Femasys, a biomedical company specializing in women’s health, announced today that it has received 510(k) clearance from the United States Food and Drug Administration (FDA) for FemChec, adiagnostic tool for checking the fallopian tubes. This new solution is designed for controlled delivery of contrast media, allowing for clearer confirmation of tubal status during ultrasound evaluations.
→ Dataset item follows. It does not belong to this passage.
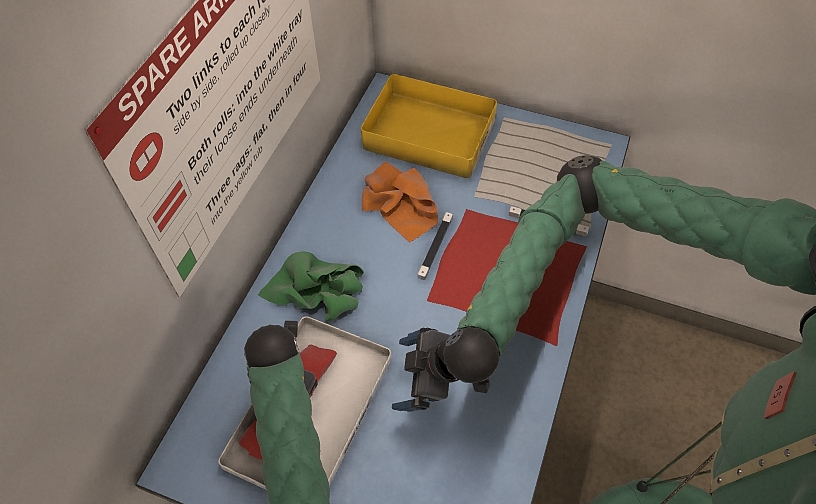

Kathy Lee-Sepsick, founder and CEO of Femasys, highlighted the importance of this advancement: “FemChec is an essential part of our suite of women’s health products, as it fortifies our position to provide safe and technologically-advanced diagnostic and therapeutic solutions addressing women’s healthcare needs. In particular, FemChec is a key element of our FemBloc non-surgical permanent birth control solution as it allows for confirmation of procedure success by the same practitioner using natural contrast and ultrasound. This is opposed to the traditional methodology, which requires a referral to radiology, utilizes x-ray dye, and unnecessarily exposes the woman to radiation. We look forward to continuing to work with FDA as we progress our FemBloc solution through the FINALE pivotal trial, which is currently enrolling.”
The FemChec system represents a significant step forward in facilitating safer and more efficient diagnostic processes directly within a clinician’s office. It uses a unique method that combines saline and air to create a continuous stream of natural contrast, which is less invasive and reduces the need for radiological intervention.